A ação faz parte da Operação Custo Brasil, um desdobramento da Operação Lava Jato em São Paulo. A informação é do Jornal Estado de São Paulo.Ex-secretário de MS e ex-ministro, Paulo Bernardo é preso pela PF

Bernardo foi o secretário de Fazenda na gestão do ex-governador Zeca do PT, ou seja, era o homem que comandava a arrecadação e pagamentos de contas do governo petista.

De acordo com a publicação nacional, a ação decorre de fatiamento que ocorreu na investigação que estava no STF (Supremo Tribunal Federal) onde estão sendo cumpridos 11 mandados de prisão preventiva, 40 de busca e apreensão e 14 de condução coercitiva nos estados de São Paulo, do Paraná, Rio Grande do Sul, de Pernambuco e do Distrito Federal.

Também segundo a reportagem, a ação é conjunta da PF com o Ministério Público Federal e a Receita Federal do Brasil, que apura o pagamento de propina, proveniente de contratos de prestação de serviços de informática, na ordem de R$ 100 milhões, entre os anos de 2010 e 2015, a pessoas ligadas a funcionários públicos e agentes públicos ligados ao Ministério do Planejamento, Orçamento e Gestão – MPOG.

Há indícios, de acordo com a PF, de que o Ministério do Planejamento, Orçamento e Gestão direcionou a contratação de uma empresa de prestação de serviços de tecnologia e informática para a gestão do crédito consignado na folha de pagamento de funcionários públicos federais com bancos privados, interessados na concessão de crédito consignado.

“Segundo apurou-se, 70% dos valores recebidos por essa empresa eram repassados a pessoas ligadas a funcionários públicos ou agentes públicos com influência no MPOG por meio de outros contratos – fictícios ou simulados”, afirma a PF em nota.

O inquérito policial foi instaurado em dezembro de 2015, após a decisão do Supremo Tribunal Federal para que a documentação arrecadada na 18ª fase da Lava Jato, conhecida como Pixuleco II, fosse encaminhada para investigação em São Paulo.

Os investigados responderão, de acordo com suas ações, pelos crimes de tráfico de influência, corrupção ativa, corrupção passiva, lavagem de dinheiro e organização criminosa, com penas de 2 a 12 anos de prisão.

Os presos e o material apreendido serão encaminhados à sede da Polícia Federal em São Paulo.

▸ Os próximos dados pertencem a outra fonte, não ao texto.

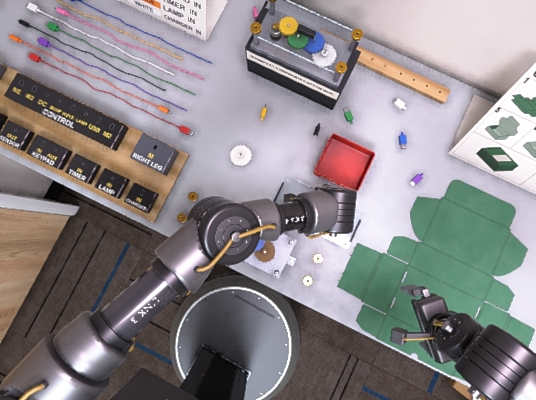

As pessoas conduzidas coercitivamente são ouvidas nas instalações da PF mais próximas dos locais em que forem encontradas.

Em maio deste ano, o ex-ministro, a senadora e o empresário Ernesto Kugler Rodrigues, de Curitiba foram denunciados pela Procuradoria-Geral da República. Paulo Bernardo e Gleisi foram denunciados por corrupção passiva e lavagem de dinheiro.

O inquérito policial concluiu que os dois receberam R$ 1 milhão de propina de contratos firmados entre empreiteiras e a Petrobrás. O valor foi utilizado para custear as despesas da eleição dela ao Senado em 2010.